When I heard about the news and the controversy surrounding the confederate flag, my partner (not a Libertarian) exclaimed: “I don’t understand how people can think that the confederate flag isn’t offensive to black people!” She then turned to me and said “I bet you don’t think it should be banned”, to which I replied “No I don’t… but I still think its offensive. I certainly wouldn’t hang the confederate flag outside my own house.” However, there are undoubtedly many people in the USA who don’t think that the famous ‘Stars & Bars’ is a symbol of racial oppression, merely an obstinate allusion to the cultural, linguistic and culinary tradition of the American Deep South. Yet I think we can all agree that the confederate flag has become a divisive issue and a powerful symbol, as to what it represents, I will leave you to decide.

It goes without saying that my deepest sympathies go to the families of those killed in Charleston. I also feel obliged to add here that at times I have been made to feel dreadfully uncomfortable when I read things some ‘Libertarians’ have said about race and ethnicity. Unfortunately, there can’t be any inspirational message behind this article, but as I alluded to earlier, in the wake of the events in South Carolina, a moment of reflection might be appropriate.


  1. I will leave the issue of the Confederate Battle Flag to people I trust on the spot – such as the Governor of South Carolina and United States Senator Tim Scott (both in the smaller government Republican tradition that opposes racialism – the tradition of Warren Harding [the real Warren Harding – not the Hollywood “history” version] and so on).

    To me the people in eastern Tennessee (Districts One and Two – since the 1860s) have the right of it – the Civil War was not (contra Rothbard and co) about opposing taxes on imports, it was about SLAVERY.

    As for the murderer – he wants tradition, so I will give him some.

    HANG him.



    1. While slavery was of course a major issue among the causes of the split that led to the war, it was not the only one, and the war itself was not a war to free the slaves, but a war to prevent secession, as Lincoln himself made clear, while Robert E. Lee said after the war: “So far from engaging in a war to perpetuate slavery, I am rejoiced that slavery is abolished. I believe it will be greatly for the interests of the South.” Unlike Union General Ulysses Grant, Lee never had any slaves. Rothbard is correct that the southern states had a right to secede from the Union, just the same as the original 13 colonies had a right to secede from the British Empire.

      As for the flag, it symbolises different things to different people, and it doesn’t belong to one drugged-up psycho.



      1. Lee’s wife owned the slaves.
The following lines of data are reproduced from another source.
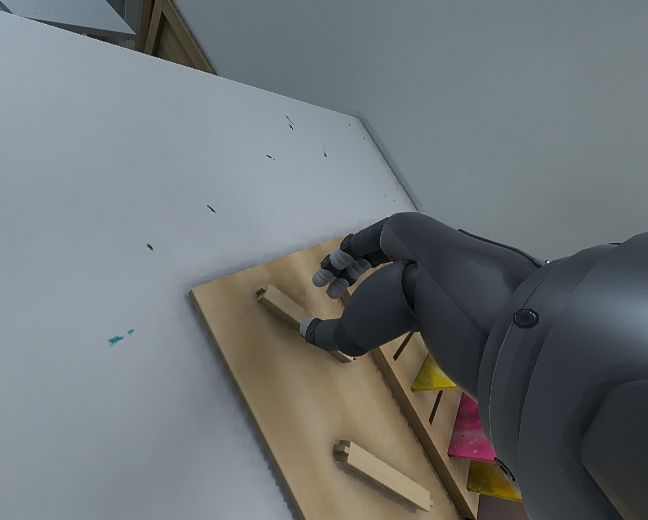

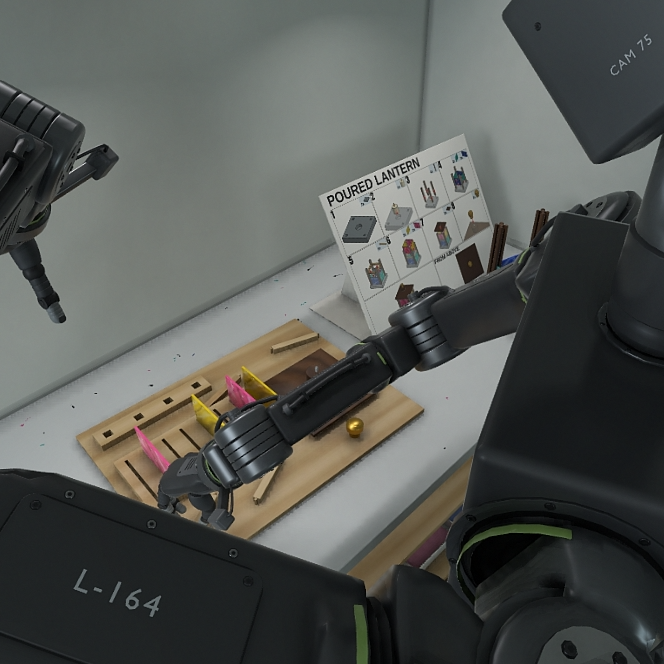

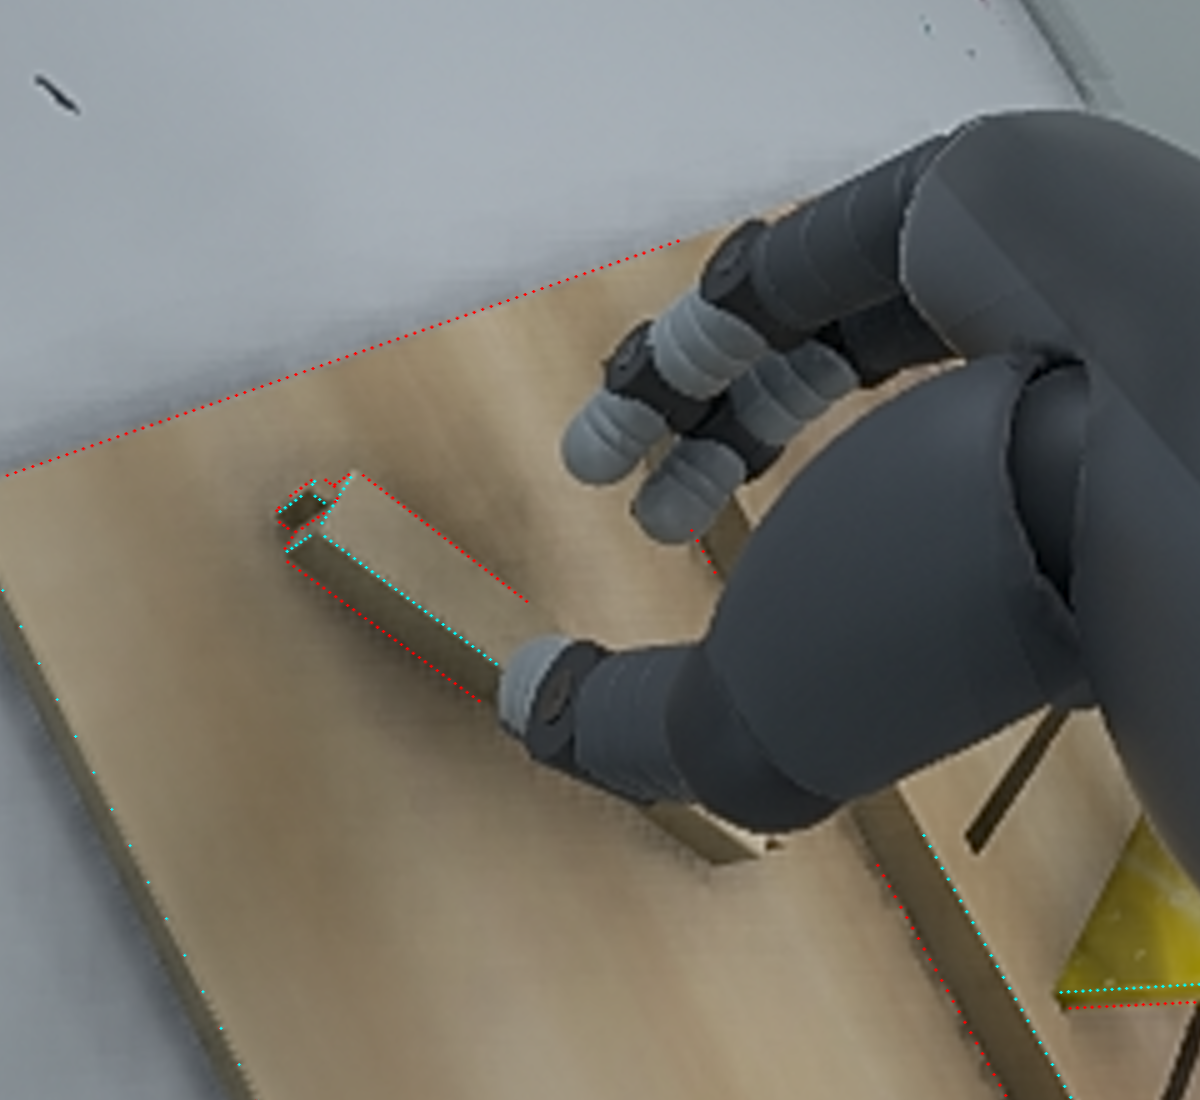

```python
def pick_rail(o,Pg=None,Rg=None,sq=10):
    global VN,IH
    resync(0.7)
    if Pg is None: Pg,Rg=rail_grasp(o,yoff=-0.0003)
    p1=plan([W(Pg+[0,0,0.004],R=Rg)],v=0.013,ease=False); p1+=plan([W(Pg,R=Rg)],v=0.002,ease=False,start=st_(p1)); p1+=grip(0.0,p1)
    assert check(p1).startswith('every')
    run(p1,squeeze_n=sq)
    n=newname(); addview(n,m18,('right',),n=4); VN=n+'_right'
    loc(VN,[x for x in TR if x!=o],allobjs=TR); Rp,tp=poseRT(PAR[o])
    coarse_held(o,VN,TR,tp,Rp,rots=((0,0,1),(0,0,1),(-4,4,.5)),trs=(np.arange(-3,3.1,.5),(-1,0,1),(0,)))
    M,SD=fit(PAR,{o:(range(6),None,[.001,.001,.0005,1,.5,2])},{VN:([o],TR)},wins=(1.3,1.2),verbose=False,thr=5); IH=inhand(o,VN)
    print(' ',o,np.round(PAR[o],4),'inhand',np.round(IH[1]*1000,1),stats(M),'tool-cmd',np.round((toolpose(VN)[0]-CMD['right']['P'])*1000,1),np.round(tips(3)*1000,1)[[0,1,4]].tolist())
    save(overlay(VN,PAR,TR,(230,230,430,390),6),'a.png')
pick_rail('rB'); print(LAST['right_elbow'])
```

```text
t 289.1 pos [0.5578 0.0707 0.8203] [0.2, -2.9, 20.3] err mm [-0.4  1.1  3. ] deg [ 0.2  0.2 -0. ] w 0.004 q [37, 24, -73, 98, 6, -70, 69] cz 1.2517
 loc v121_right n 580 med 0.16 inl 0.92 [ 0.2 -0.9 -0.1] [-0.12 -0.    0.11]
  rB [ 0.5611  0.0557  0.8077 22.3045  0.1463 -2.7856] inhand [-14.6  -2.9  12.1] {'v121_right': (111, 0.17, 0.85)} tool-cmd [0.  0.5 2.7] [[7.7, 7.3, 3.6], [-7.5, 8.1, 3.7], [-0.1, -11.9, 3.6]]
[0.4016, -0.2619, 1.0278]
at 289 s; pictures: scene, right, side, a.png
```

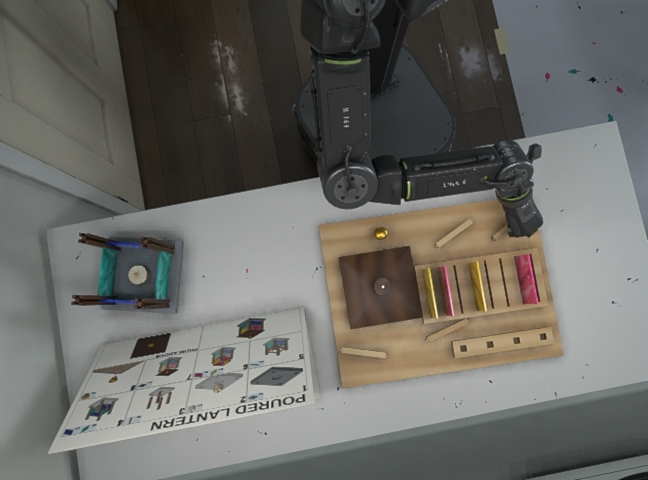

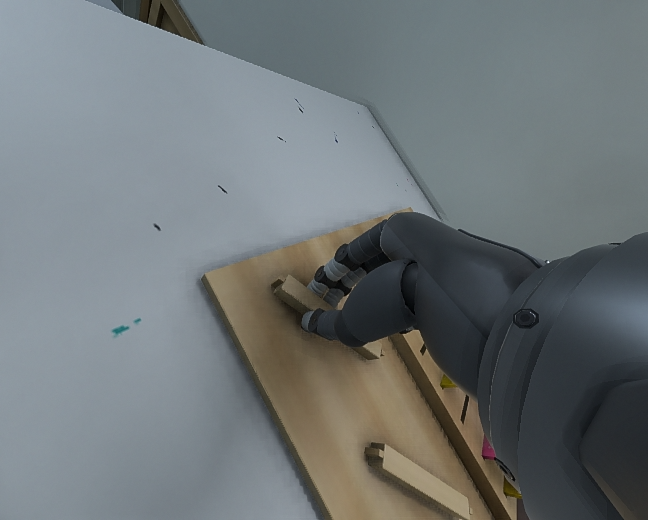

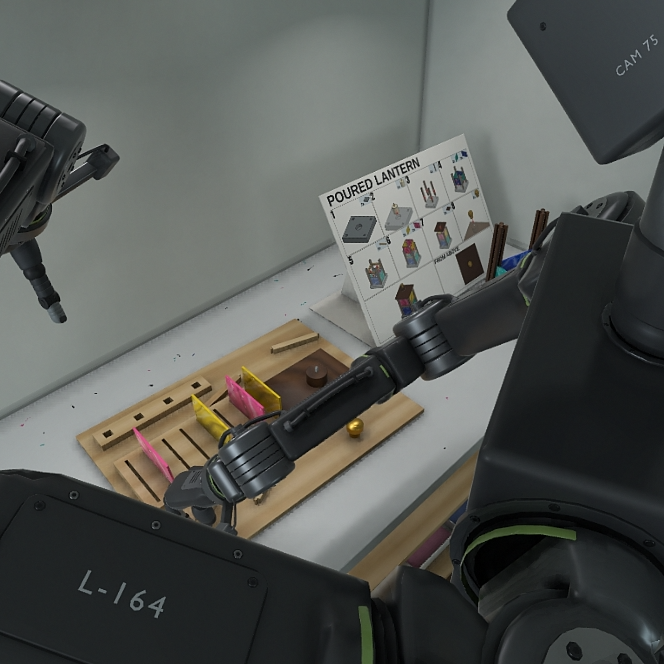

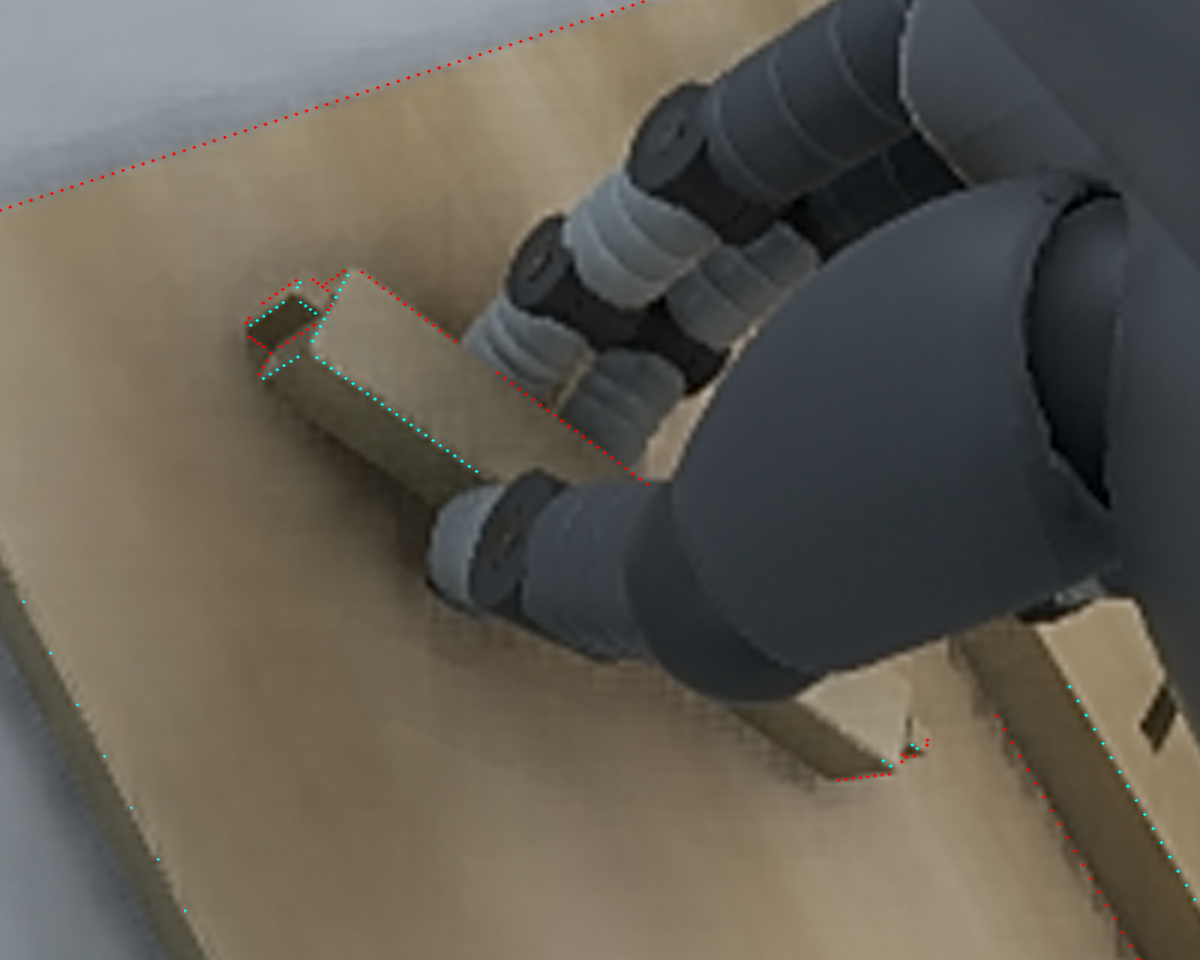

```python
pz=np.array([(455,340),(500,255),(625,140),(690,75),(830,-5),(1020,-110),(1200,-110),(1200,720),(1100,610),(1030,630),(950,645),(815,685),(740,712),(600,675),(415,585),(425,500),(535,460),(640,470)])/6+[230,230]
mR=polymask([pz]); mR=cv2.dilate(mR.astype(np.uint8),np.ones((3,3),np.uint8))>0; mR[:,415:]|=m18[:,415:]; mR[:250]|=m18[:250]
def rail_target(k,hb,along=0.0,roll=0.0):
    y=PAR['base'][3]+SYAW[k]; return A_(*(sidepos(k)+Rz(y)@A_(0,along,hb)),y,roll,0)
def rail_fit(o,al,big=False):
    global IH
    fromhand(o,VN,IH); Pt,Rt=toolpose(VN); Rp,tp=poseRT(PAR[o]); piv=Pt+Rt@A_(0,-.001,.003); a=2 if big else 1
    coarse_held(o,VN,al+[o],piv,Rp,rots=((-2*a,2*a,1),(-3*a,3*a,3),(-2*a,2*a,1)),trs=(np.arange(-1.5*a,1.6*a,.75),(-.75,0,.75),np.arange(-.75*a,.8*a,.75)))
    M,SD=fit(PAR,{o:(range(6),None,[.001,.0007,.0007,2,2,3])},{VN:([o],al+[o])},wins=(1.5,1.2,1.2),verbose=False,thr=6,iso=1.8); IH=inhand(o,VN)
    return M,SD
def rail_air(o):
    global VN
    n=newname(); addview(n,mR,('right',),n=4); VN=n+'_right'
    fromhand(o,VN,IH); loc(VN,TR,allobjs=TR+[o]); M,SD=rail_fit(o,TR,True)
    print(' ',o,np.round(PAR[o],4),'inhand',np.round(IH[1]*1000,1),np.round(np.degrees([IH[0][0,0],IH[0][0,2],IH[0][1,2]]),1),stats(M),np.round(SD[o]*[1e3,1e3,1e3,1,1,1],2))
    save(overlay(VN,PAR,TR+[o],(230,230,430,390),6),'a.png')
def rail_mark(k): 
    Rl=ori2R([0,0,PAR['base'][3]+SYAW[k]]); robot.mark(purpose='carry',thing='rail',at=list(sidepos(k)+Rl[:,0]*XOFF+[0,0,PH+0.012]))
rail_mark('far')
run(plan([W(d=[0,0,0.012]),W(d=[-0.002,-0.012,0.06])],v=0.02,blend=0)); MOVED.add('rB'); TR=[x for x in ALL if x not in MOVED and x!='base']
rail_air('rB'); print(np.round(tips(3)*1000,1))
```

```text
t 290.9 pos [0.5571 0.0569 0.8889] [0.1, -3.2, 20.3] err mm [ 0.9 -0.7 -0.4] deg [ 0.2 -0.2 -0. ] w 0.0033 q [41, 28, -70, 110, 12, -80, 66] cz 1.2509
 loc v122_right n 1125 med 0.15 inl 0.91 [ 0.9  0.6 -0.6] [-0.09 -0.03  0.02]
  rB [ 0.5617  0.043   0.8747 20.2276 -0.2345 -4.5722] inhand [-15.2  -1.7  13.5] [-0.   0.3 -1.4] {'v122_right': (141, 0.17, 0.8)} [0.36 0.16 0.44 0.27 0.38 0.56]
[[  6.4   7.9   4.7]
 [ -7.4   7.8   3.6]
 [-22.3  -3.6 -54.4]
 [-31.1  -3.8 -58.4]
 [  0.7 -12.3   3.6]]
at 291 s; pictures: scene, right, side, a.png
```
And Grant did not own slaves by the start of the war (not that Grant had any say in whether there would be war anyway).

        As for the Confederacy abolishing slavery – it did not (that would have made the war pointless – as the war was about the preservation and EXPANSION of slavery).

        So the quotation from General Lees is a bit odd – as it is about an event that did not take place.

        Unless by “after the war” you mean the Union’s forcing abolition of slavery on the South (and on parts of the north for that matter – there were still a handful of slaves in such places as Deleware).

        In which case General Lee is saying that he welcomes the victory of the United States and the defeat of the Slave Power (the Confederacy).

        I wish General Lee had held that opinion in 1861.

        By the way there would still have been war (total war) if secession been allowed – as the Confederacy was determined to EXPAND slavery into areas also claimed by the United States.